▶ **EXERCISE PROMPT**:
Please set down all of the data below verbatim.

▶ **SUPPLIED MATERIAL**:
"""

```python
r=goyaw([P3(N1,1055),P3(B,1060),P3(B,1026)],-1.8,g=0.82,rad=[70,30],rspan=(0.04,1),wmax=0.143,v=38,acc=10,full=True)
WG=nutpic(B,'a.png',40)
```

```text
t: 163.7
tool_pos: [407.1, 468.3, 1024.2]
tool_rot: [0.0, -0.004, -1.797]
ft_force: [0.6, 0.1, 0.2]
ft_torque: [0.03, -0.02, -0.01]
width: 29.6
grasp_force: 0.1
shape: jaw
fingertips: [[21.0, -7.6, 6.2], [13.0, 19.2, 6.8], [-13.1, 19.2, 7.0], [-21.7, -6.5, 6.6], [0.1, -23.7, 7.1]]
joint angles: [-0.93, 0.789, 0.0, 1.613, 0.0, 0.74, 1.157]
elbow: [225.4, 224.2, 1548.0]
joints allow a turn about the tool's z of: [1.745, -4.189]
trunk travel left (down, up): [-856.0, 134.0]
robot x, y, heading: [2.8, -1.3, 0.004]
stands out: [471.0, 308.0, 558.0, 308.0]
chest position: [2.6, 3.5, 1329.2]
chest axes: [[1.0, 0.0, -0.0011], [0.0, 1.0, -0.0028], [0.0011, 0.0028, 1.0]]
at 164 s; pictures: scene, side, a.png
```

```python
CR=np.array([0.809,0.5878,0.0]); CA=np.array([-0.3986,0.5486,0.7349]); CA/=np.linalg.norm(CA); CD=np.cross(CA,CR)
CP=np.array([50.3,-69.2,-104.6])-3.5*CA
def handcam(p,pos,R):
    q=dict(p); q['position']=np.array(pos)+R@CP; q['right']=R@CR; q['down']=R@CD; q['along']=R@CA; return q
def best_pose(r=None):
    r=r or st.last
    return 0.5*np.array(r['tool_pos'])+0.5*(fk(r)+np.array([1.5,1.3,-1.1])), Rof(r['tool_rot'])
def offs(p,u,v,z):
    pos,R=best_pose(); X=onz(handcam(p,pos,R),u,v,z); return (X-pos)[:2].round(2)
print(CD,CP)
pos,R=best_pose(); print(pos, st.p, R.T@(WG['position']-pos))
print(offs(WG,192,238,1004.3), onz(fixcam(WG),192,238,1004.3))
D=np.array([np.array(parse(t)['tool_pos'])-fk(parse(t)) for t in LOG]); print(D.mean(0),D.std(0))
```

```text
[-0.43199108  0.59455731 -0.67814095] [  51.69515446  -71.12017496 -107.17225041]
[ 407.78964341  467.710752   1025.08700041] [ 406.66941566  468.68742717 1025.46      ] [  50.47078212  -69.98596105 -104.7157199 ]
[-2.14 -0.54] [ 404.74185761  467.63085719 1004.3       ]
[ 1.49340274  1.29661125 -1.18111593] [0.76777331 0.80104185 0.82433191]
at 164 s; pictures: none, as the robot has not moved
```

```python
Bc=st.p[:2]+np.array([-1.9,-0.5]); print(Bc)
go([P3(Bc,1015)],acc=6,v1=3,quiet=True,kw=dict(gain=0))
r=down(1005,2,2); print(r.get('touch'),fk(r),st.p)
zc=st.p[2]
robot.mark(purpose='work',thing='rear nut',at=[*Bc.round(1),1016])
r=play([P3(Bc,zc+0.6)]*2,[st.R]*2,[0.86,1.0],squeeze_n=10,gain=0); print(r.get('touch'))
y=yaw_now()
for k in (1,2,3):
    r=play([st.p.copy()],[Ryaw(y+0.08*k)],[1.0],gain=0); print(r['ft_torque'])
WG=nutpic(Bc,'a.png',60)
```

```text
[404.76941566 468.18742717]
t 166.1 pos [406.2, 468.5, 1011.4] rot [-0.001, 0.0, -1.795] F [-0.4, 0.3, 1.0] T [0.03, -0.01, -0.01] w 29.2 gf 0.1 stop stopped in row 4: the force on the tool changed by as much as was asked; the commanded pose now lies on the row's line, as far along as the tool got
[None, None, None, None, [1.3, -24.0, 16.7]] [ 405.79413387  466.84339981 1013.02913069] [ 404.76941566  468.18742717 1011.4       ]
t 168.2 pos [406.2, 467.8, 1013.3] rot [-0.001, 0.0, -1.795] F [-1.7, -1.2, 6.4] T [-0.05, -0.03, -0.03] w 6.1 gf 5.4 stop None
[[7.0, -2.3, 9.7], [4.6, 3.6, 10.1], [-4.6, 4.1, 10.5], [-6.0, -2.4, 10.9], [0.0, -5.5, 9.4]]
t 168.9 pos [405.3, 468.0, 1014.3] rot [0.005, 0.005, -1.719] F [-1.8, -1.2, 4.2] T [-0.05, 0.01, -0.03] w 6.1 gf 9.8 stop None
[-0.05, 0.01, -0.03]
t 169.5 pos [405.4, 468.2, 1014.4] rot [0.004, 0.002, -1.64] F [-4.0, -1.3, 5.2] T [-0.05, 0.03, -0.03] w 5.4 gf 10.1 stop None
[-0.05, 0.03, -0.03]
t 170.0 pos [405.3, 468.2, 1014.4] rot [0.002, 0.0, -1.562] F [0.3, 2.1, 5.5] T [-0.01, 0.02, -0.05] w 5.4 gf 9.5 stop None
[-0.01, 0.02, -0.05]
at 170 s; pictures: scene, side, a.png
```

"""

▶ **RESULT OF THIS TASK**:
```python
r=goyaw([P3(N1,1055),P3(B,1060),P3(B,1026)],-1.8,g=0.82,rad=[70,30],rspan=(0.04,1),wmax=0.143,v=38,acc=10,full=True)
WG=nutpic(B,'a.png',40)
```

```text
t: 163.7
tool_pos: [407.1, 468.3, 1024.2]
tool_rot: [0.0, -0.004, -1.797]
ft_force: [0.6, 0.1, 0.2]
ft_torque: [0.03, -0.02, -0.01]
width: 29.6
grasp_force: 0.1
shape: jaw
fingertips: [[21.0, -7.6, 6.2], [13.0, 19.2, 6.8], [-13.1, 19.2, 7.0], [-21.7, -6.5, 6.6], [0.1, -23.7, 7.1]]
joint angles: [-0.93, 0.789, 0.0, 1.613, 0.0, 0.74, 1.157]
elbow: [225.4, 224.2, 1548.0]
joints allow a turn about the tool's z of: [1.745, -4.189]
trunk travel left (down, up): [-856.0, 134.0]
robot x, y, heading: [2.8, -1.3, 0.004]
stands out: [471.0, 308.0, 558.0, 308.0]
chest position: [2.6, 3.5, 1329.2]
chest axes: [[1.0, 0.0, -0.0011], [0.0, 1.0, -0.0028], [0.0011, 0.0028, 1.0]]
at 164 s; pictures: scene, side, a.png
```

```python
CR=np.array([0.809,0.5878,0.0]); CA=np.array([-0.3986,0.5486,0.7349]); CA/=np.linalg.norm(CA); CD=np.cross(CA,CR)
CP=np.array([50.3,-69.2,-104.6])-3.5*CA
def handcam(p,pos,R):
    q=dict(p); q['position']=np.array(pos)+R@CP; q['right']=R@CR; q['down']=R@CD; q['along']=R@CA; return q
def best_pose(r=None):
    r=r or st.last
    return 0.5*np.array(r['tool_pos'])+0.5*(fk(r)+np.array([1.5,1.3,-1.1])), Rof(r['tool_rot'])
def offs(p,u,v,z):
    pos,R=best_pose(); X=onz(handcam(p,pos,R),u,v,z); return (X-pos)[:2].round(2)
print(CD,CP)
pos,R=best_pose(); print(pos, st.p, R.T@(WG['position']-pos))
print(offs(WG,192,238,1004.3), onz(fixcam(WG),192,238,1004.3))
D=np.array([np.array(parse(t)['tool_pos'])-fk(parse(t)) for t in LOG]); print(D.mean(0),D.std(0))
```

```text
[-0.43199108  0.59455731 -0.67814095] [  51.69515446  -71.12017496 -107.17225041]
[ 407.78964341  467.710752   1025.08700041] [ 406.66941566  468.68742717 1025.46      ] [  50.47078212  -69.98596105 -104.7157199 ]
[-2.14 -0.54] [ 404.74185761  467.63085719 1004.3       ]
[ 1.49340274  1.29661125 -1.18111593] [0.76777331 0.80104185 0.82433191]
at 164 s; pictures: none, as the robot has not moved
```

```python
Bc=st.p[:2]+np.array([-1.9,-0.5]); print(Bc)
go([P3(Bc,1015)],acc=6,v1=3,quiet=True,kw=dict(gain=0))
r=down(1005,2,2); print(r.get('touch'),fk(r),st.p)
zc=st.p[2]
robot.mark(purpose='work',thing='rear nut',at=[*Bc.round(1),1016])
r=play([P3(Bc,zc+0.6)]*2,[st.R]*2,[0.86,1.0],squeeze_n=10,gain=0); print(r.get('touch'))
y=yaw_now()
for k in (1,2,3):
    r=play([st.p.copy()],[Ryaw(y+0.08*k)],[1.0],gain=0); print(r['ft_torque'])
WG=nutpic(Bc,'a.png',60)
```

```text
[404.76941566 468.18742717]
t 166.1 pos [406.2, 468.5, 1011.4] rot [-0.001, 0.0, -1.795] F [-0.4, 0.3, 1.0] T [0.03, -0.01, -0.01] w 29.2 gf 0.1 stop stopped in row 4: the force on the tool changed by as much as was asked; the commanded pose now lies on the row's line, as far along as the tool got
[None, None, None, None, [1.3, -24.0, 16.7]] [ 405.79413387  466.84339981 1013.02913069] [ 404.76941566  468.18742717 1011.4       ]
t 168.2 pos [406.2, 467.8, 1013.3] rot [-0.001, 0.0, -1.795] F [-1.7, -1.2, 6.4] T [-0.05, -0.03, -0.03] w 6.1 gf 5.4 stop None
[[7.0, -2.3, 9.7], [4.6, 3.6, 10.1], [-4.6, 4.1, 10.5], [-6.0, -2.4, 10.9], [0.0, -5.5, 9.4]]
t 168.9 pos [405.3, 468.0, 1014.3] rot [0.005, 0.005, -1.719] F [-1.8, -1.2, 4.2] T [-0.05, 0.01, -0.03] w 6.1 gf 9.8 stop None
[-0.05, 0.01, -0.03]
t 169.5 pos [405.4, 468.2, 1014.4] rot [0.004, 0.002, -1.64] F [-4.0, -1.3, 5.2] T [-0.05, 0.03, -0.03] w 5.4 gf 10.1 stop None
[-0.05, 0.03, -0.03]
t 170.0 pos [405.3, 468.2, 1014.4] rot [0.002, 0.0, -1.562] F [0.3, 2.1, 5.5] T [-0.01, 0.02, -0.05] w 5.4 gf 9.5 stop None
[-0.01, 0.02, -0.05]
at 170 s; pictures: scene, side, a.png
```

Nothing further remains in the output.